In today’s EDC market, there is a big difference between use and commitment. There are companies who are well-known users of EDC in relatively high volume, yet they are uncertain as to their vendor, technology or strategy choices. At the same time, there are companies who are quite vocal, even at the executive level, about their commitment to EDC, but whose volume of EDC use is still very modest. Can a sponsor ever really increase the use of a technology significantly without widespread management commitment? Can commitment lead to widespread use without someone taking on the hard operational job of actually getting the software implemented? Which comes first?

 

And then there is the fundamental question of change itself – why and when do some people change behavior when that choice is new and unproven, and why do some people never change? In clinical research IT, we are grateful to those companies, or individual managers within them, who took on new technologies as an experiment, or as an expression of faith or optimism, or because of unusual in-depth knowledge, or because of a recognition that this was the first step on the right path.

 

Process change in clinical research is plagued, on the other hand, by those for whom no amount of “proof” will make them budge from the way they have always done work.
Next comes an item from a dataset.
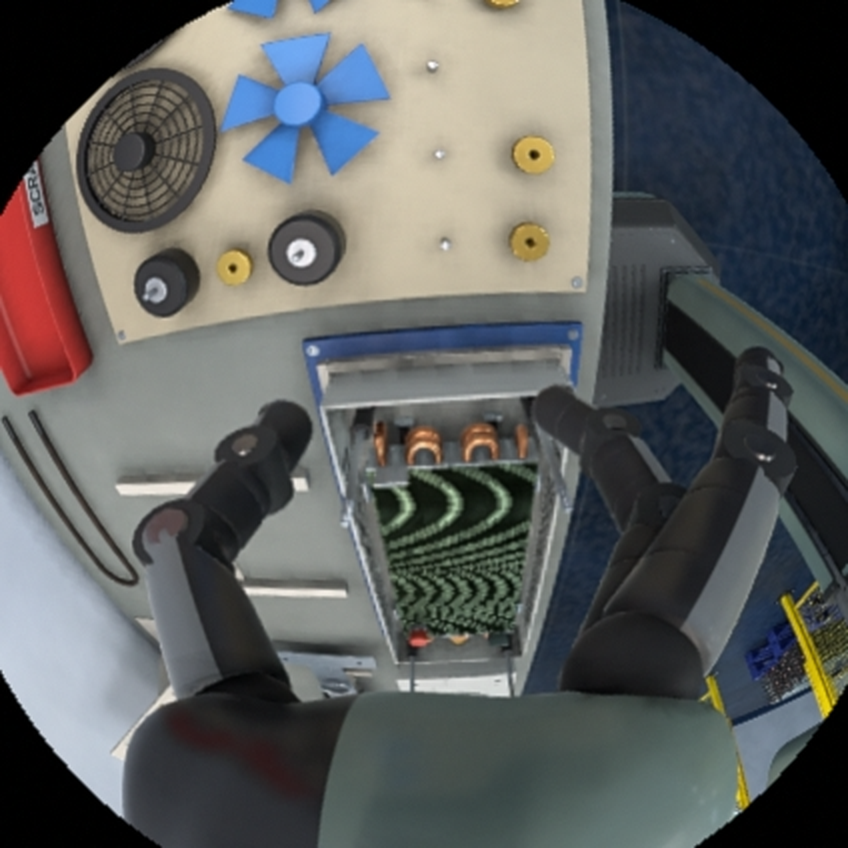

How will the uptake of newer information technologies accelerate if too many companies wait for the proof of success? As we often say to clients, if you wait until someone else proves to you that new technology works, you’re already too far behind: not only has your competitor used the new technology successfully, they have started to learn how to use a new process successfully – a skill every company desperately needs to stay competitive in an increasingly difficult business climate.A recent survey we conducted among top 10 pharma in regards to the adoption of EDC bore out these chicken-and-egg conundrums. Here were ten companies all of similar size, in the same business, doing clinical trials according to the same regulations, in many of the same therapeutic areas and following the same basic principles of clinical research. And yet we found companies who have used some sort of EDC for years and some who still haven’t (and are proud of it). We found companies who have used many vendors and technologies but do not seem to be making progress in committing to EDC as a clinical research pillar. We found other companies whose executives have apparently set very aggressive goals for EDC penetration in total trials over the next 3-5 years, and yet these companies have barely begun the process of learning about EDC and its impact on the trials process.

 

The companies who refuse to change, or still want to wait before using innovative clinical research IT in the year 2002, strike us as those who are contemplating neither the chicken nor the egg, but rather are just plain chicken. We worry more about those companies with lots of commitment and not much use. Unless these companies get started with these new technologies, in an appropriately organized and well-planned implementation process, their executives will be sorely disappointed. Will these companies then conclude it was the technology’s problem all along, or will they recognize the failure of their implementation planning? On this answer hinges the acceleration of efficient clinical research. It never really matters whether it is the chicken or the egg; it’s the growth of the flock that counts.